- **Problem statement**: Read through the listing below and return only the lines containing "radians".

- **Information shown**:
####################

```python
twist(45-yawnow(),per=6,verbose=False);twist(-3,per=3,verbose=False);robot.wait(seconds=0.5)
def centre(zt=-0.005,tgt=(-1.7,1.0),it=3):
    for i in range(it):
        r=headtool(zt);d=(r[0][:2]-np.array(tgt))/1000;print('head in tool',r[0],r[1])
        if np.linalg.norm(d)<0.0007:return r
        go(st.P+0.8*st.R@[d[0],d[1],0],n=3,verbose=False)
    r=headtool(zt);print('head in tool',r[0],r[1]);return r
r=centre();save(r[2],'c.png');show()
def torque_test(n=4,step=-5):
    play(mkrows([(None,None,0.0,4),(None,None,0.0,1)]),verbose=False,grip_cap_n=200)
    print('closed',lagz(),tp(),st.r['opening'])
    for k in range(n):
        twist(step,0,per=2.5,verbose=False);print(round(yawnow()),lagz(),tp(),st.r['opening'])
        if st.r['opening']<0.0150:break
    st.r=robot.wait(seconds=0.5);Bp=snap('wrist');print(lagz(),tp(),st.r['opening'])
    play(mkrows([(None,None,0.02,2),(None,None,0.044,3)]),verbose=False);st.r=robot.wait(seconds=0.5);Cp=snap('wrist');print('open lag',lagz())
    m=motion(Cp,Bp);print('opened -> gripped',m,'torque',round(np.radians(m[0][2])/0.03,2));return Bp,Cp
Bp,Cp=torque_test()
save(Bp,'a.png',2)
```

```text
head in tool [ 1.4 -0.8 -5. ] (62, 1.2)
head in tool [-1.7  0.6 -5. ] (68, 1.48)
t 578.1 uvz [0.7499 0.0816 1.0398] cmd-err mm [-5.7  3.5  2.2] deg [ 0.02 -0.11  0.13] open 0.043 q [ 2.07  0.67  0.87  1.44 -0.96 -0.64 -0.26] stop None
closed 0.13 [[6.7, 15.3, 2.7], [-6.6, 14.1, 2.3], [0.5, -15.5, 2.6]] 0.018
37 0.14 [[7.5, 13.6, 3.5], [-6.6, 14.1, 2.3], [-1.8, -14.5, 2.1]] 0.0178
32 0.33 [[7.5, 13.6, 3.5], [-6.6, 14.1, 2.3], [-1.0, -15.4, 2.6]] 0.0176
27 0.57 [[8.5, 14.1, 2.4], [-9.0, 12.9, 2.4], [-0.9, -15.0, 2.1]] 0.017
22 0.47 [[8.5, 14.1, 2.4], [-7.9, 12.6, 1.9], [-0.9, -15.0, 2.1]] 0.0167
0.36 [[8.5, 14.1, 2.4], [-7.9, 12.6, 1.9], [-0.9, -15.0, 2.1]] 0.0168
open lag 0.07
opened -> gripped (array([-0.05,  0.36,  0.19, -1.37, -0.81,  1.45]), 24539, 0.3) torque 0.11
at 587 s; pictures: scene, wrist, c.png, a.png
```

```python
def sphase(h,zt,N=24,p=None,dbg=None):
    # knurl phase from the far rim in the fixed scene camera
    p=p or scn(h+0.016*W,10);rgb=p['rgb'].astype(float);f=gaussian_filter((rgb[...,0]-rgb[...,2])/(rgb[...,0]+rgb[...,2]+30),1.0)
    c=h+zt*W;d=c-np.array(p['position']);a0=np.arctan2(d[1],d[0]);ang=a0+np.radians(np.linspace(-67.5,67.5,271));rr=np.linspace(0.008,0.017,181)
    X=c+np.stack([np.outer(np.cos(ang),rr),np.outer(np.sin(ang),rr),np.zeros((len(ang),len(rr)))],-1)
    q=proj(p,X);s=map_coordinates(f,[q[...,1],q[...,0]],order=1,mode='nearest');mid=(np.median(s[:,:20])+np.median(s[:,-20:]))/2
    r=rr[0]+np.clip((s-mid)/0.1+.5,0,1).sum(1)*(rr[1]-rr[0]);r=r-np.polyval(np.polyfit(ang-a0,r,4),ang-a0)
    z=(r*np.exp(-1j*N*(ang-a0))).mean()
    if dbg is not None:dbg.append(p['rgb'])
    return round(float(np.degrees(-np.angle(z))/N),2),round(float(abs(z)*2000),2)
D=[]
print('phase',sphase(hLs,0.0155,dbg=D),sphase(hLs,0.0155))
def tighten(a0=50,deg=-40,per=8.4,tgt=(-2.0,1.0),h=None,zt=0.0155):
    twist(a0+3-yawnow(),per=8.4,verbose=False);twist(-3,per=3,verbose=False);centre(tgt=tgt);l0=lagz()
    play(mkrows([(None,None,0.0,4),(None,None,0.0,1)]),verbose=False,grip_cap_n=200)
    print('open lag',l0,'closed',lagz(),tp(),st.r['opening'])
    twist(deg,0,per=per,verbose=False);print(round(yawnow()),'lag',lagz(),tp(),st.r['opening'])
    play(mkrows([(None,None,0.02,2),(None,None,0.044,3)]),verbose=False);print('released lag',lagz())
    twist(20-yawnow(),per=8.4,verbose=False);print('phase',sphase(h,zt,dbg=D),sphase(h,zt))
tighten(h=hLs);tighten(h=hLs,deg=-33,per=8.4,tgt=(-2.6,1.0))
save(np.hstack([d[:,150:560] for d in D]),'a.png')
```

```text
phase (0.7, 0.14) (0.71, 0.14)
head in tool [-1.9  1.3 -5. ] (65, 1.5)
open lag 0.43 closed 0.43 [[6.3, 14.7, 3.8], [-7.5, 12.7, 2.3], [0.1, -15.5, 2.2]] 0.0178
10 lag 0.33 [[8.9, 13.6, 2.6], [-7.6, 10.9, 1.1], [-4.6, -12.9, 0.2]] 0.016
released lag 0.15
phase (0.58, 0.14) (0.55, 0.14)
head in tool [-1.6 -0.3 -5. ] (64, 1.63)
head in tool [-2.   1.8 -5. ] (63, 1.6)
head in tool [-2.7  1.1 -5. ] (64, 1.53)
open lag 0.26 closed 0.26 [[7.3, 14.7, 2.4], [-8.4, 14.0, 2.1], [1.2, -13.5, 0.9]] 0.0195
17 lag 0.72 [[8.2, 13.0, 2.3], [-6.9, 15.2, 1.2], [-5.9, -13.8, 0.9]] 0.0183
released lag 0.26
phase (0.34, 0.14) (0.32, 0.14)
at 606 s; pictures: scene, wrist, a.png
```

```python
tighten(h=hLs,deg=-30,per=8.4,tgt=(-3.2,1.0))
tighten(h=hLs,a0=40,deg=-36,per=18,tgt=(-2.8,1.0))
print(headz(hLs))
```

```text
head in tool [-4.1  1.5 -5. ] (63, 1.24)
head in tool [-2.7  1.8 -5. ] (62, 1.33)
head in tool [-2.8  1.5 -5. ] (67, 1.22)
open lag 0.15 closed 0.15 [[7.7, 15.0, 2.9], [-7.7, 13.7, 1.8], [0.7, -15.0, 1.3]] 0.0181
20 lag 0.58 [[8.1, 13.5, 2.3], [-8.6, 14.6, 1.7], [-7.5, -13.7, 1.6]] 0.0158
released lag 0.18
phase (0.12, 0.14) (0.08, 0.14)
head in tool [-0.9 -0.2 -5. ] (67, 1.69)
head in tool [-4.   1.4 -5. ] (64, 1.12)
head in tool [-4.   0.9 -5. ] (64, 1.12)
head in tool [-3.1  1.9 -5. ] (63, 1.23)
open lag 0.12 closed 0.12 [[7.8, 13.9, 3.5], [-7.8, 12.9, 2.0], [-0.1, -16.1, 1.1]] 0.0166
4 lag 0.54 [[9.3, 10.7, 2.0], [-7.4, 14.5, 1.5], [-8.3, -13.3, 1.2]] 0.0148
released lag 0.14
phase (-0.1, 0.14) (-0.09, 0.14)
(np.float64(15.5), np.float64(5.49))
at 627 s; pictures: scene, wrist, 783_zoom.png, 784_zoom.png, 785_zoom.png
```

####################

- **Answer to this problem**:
    m=motion(Cp,Bp);print('opened -> gripped',m,'torque',round(np.radians(m[0][2])/0.03,2));return Bp,Cp
    c=h+zt*W;d=c-np.array(p['position']);a0=np.arctan2(d[1],d[0]);ang=a0+np.radians(np.linspace(-67.5,67.5,271));rr=np.linspace(0.008,0.017,181)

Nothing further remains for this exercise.